Nine months ago, the Italian Embassy in Cairo was back in full service. Since then, every 14th of the month, we have been interrogating the institutions of our country: has the return of the ambassador to Egypt fostered the discovery of the truth about the kidnapping, forced disappearance, torture and killing of Giulio Regeni? And has it placed our country in a better position to intervene in the dramatic human rights situation in Egypt?
To answer this second question, the chronology of the events of the last five weeks is sufficient. On the night of May 10 and 11, Mohamed Lotfy, his wife Amal Fathy and their little son were taken to a police station. Lotfy and his son, who also have Swiss citizenship, were released hours later. Amal Fathy is still in prison. The call for their release is here.
It is always unpleasant to speak of an activist as “the wife of…” However, in this case, it is clear that Fathy is in prison to punish her husband, director of the Egyptian Commission for Rights and Liberties, an NGO repeatedly persecuted, along with its activists (including Ahmad Abdallah, imprisoned for 120 days in 2016) for providing legal assistance to the Regeni family.

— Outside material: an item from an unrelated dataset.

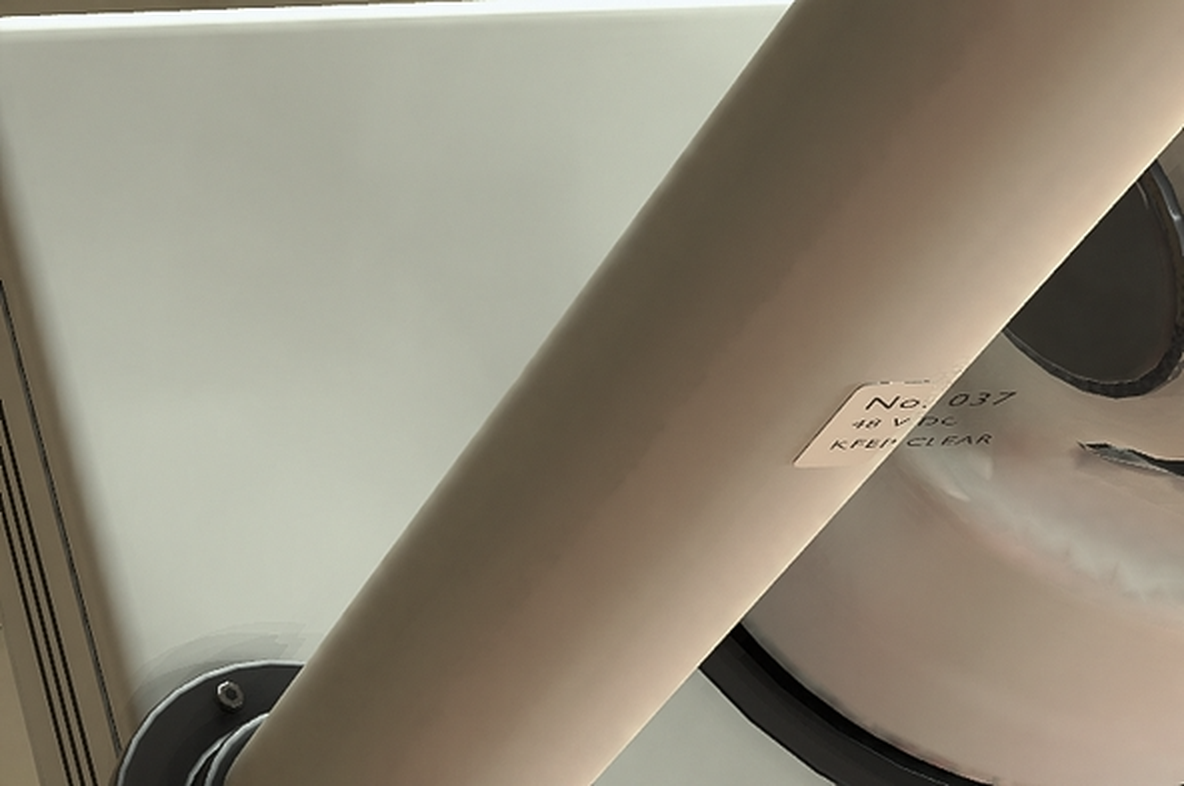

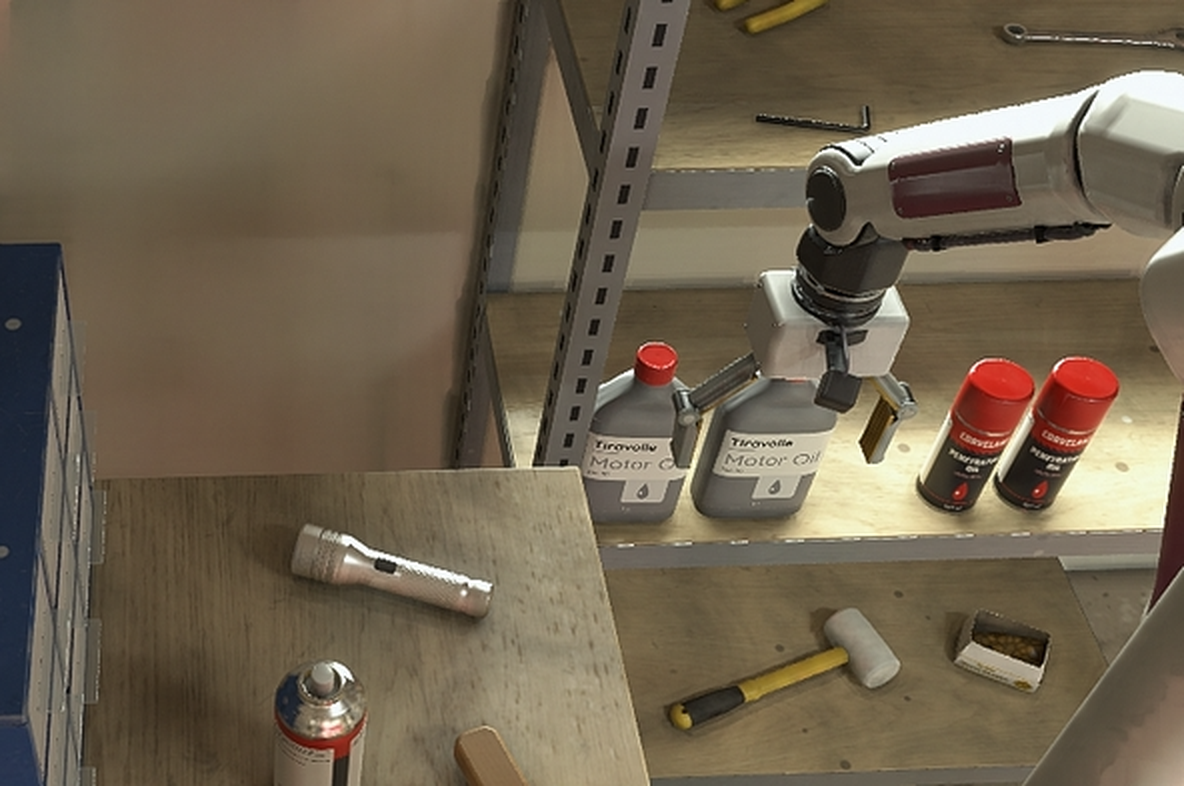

On May 16, activist Shadi Ghazali, one of the leaders of the 2011 revolution, was arrested for “spreading false information.” Haitham Mohamadein, a revolutionary trade unionist, was arrested on May 22. The next day it was Wael Abbas’ turn. The blogger and journalist is famous for his complaints against police violence. On June 1, after 70 hearings, the court closed the trial against photojournalist Mahmoud Abu Zeid, arrested in August 2013 for taking photos during the massacre of Muslim Brotherhood protesters in Cairo, which killed more than 800 people. The sentence on June 30 could be the death penalty. On June 6, Waleed Salim al-Shobakky, a US researcher accused of “terrorism,” was sent to prison.
As for the first question, the answer is that the truth is no longer near. Unless we want to define “decisive steps forward” as the delivery of hundreds of randomly boxed pages apparently containing details of the Egyptian investigation since Feb. 3, 2016. Or the delivery, 28 months later, of the images (or what remains of them) taken by CCTV cameras of Regeni walking through the city on the evening of Jan. 25, the night he disappeared.
Meanwhile, Italian civil society is not giving up. Over the last month, more Italian municipalities have joined the “Truth for Giulio Regeni” campaign, and on June 22 Lucca and Capannori will also join, becoming the 254th and 255th, respectively. The number of people who have joined the relay fast promoted by Regeni’s family to urge the release of Amal Fathy has exceeded 1,000 people, and after a month there is no sign of stopping. Despite all these initiatives, almost no response has yet been received from the new government. In this regard, it is not clear the role of the Defense Ministry and its promotion of human rights.
From one government to another, the consideration of Egypt seems almost the same: an “unavoidable partner” (Alfano Dixit) or “a country too important for Italy not to have stable relations,” said Salvini. The hope is that a man of the university, the Prime Minister Giuseppe Conte, a former law professor, will have a specific human regard for the horrible fate (not accidental, but the result of a state crime) of a man who had also made the university his home.
Meanwhile, important words came from the president of the Chamber of Deputies, Roberto Fico. We met on June 8 along with a delegation from Amnesty International Italy. Fico stressed that it is not the time for remembrance but the time for truth, and we need to pursue it at any cost. Encouraging words. He told us that, at least for some representatives of institutions (and here we are talking about the third office of the state), Regeni is still part of the national interest.
Riccardo Noury is a spokesperson for Amnesty International Italy.